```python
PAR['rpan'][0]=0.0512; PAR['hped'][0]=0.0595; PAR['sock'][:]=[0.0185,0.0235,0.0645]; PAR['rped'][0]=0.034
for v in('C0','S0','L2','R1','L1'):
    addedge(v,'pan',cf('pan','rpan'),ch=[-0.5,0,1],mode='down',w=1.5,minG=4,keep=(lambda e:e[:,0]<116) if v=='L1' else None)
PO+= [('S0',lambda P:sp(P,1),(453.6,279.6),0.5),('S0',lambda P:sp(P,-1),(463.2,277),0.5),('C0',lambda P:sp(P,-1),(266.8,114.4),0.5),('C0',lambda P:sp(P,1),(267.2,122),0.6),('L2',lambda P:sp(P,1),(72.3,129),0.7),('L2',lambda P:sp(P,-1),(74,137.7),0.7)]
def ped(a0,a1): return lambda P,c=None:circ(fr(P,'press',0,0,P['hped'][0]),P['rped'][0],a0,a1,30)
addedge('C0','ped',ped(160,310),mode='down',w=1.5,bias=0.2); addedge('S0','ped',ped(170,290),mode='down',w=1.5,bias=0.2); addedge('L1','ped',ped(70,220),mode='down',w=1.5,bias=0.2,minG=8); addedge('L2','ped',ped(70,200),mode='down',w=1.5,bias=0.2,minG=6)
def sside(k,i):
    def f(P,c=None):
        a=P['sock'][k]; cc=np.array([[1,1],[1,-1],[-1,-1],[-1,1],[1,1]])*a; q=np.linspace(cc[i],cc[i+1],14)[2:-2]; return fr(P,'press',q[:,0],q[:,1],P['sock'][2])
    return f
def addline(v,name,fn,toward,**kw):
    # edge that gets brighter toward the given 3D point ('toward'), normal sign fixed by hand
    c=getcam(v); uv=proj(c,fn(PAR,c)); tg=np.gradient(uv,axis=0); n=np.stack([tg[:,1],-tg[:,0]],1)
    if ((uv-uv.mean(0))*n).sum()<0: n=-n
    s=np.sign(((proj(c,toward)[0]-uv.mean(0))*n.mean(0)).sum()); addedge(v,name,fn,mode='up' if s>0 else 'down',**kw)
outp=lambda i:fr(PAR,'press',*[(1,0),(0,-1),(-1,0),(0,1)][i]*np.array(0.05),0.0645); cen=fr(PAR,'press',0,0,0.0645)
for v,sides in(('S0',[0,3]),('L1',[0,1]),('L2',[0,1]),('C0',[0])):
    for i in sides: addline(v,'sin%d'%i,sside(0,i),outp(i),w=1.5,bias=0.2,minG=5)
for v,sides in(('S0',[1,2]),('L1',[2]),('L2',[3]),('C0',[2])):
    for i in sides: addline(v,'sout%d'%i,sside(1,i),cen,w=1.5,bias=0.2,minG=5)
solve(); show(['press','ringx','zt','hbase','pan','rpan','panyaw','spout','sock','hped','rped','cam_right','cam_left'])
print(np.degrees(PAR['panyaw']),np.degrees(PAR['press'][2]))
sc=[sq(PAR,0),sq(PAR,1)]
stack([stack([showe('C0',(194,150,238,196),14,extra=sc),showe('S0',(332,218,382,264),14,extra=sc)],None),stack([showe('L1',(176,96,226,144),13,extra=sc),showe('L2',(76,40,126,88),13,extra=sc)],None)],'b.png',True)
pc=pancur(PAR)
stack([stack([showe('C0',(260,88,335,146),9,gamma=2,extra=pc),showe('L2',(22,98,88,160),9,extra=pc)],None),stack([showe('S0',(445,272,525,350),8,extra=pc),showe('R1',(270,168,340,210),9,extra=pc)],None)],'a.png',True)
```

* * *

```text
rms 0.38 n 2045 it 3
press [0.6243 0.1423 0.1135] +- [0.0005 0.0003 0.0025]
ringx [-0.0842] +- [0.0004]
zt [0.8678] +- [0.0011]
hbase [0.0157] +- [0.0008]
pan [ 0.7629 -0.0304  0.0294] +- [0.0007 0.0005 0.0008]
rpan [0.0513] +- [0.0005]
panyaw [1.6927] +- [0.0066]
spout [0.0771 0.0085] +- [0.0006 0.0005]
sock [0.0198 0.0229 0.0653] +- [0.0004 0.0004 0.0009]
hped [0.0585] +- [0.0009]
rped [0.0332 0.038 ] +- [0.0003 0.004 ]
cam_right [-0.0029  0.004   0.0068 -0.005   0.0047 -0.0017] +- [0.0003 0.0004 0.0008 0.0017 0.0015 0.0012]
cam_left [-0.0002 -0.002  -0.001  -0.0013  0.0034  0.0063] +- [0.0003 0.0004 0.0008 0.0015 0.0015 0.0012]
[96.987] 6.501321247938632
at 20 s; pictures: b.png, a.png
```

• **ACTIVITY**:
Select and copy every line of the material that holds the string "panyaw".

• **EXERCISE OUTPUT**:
solve(); show(['press','ringx','zt','hbase','pan','rpan','panyaw','spout','sock','hped','rped','cam_right','cam_left'])
print(np.degrees(PAR['panyaw']),np.degrees(PAR['press'][2]))
panyaw [1.6927] +- [0.0066]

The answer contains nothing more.